Sem imagem de perfil

De Hugo Correia a 06.03.2012 às 16:28

..........

Pedi então à minha chefe de Gabinete, Ana Costa Almeida, e à Eduarda Napoleão, para irem a Los Angeles convidar Frank Gehry . Foram e levaram fotografias e plantas do Parque Mayer. Ele ficou entusiasmado e veio cá. Lembro-me que chegou numa sexta-feira à noite, já depois do jantar. Chovia muito. Apesar do número de horas de voo e de ter uma idade respeitável, quis ir directo do Aeroporto para o Parque Mayer.
Lá dentro, o cenário era feérico entre ruínas, a chuva e uma lanterna que permanecia acesa no fundo dos pátios. Corria a última sessão da revista, creio que tinha início às 22h. Entrámos. Uma actriz talentosa de idade madura fazia rir a assistência. Isto não pode morrer! disse-me Gehry , abismado. Estava lá o empresário Hélder Costa e ainda recordo a expressão da cara dele quando me viu, com o arquitecto canadiano, os dois sentados lá atrás.Gehry continuava espantado. Achava impressionante aquela realidade, no centro de uma cidade, capital de um país europeu, em que, ao virar da esquina da avenida principal se entrava na Alice do País das Maravilhas. Parecia mágico, escondido e à espera. Ficou perdidamente apaixonado. Não era só uma questão material, era uma paixão imediata. Os seus olhos brilhavam cada vez que falava do Parque Mayer. Afeiçoou-se muito a Lisboa. Conheceu outros arquitectos portugueses, artistas portugueses, ficou fã e amigo da Marisa.
Diria que é uma dor de alma o que foi feito contra a hipótese de ter o arquitecto Frank Gehry a trabalhar em Lisboa.

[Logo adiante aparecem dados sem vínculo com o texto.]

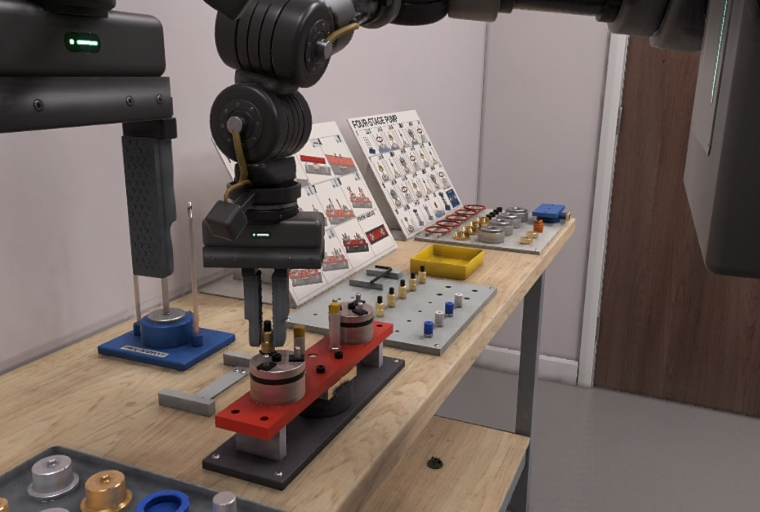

Provavelmente o centro da capital ganharia muito em animação, em enriquecimento, em capacidade de atracção. Convidaria pessoas para ali morarem e novas lojas para a avenida. Foi uma atrocidade o que fizeram a este projecto. Mas é assim a vida.
Lembro-me de um dia em que Gehry tinha acabado de chegar e lhe disse: O António Pedro vai tomar posse como ministro das Obras Públicas. Quer ir lá a Belém? Ele disse que sim e fomos. Quando o presidente da República nos viu na sala, veio ter connosco, cumprimentou-o e convidou-nos a entrar depois no seu gabinete. Ficou todo contente de ter lá o arquitecto Frank Gehry .
O projecto do casino estava em desenvolvimento. Havia o estudo prévio, a maqueta, aquilo que tinha que ser feito num projecto deste tipo e que seria parcialmente pago pelos privados.
Quando tomámos posse em 2002, havia um projecto do arquitecto Norman Foster , para aquele espaço, com 70 mil metros quadrados de construção acima do solo e mais áreas de construção debaixo do solo onde ficariam os teatros. Em cima, haveria casas, escritórios, torres. Não quis. O que queríamos era os teatros à superfície. Mas, é evidente que, com 70 mil metros quadrados, os privados ganhariam muito mais.
Detenho-me com o Parque Mayer, porque também se trata de património. E por ser património não pode estar ao abandono, degradando-se. É memória da cidade, é memória das pessoas e do teatro. O teatro é um meio de instrução da língua portuguesa e, portanto, essa componente deve ser valorizada. Deve ser prioritária no trabalho de quem governa uma cidade ou de quem lidera a pasta da Cultura, no Governo.
Até o ar condicionado que, em 1991, conseguira que fosse cedido para o Teatro Maria Vitória, como secretário de Estado da Cultura, foi penhorado porque o empresário não tinha dinheiro para pagar as suas responsabilidades. E os actores trabalham sem ar condicionado, o que é extremamente cansativo, sobretudo ao fim-de-semana, com duas representações.
Portanto, é assim a Revista e, também, a Política à portuguesa.»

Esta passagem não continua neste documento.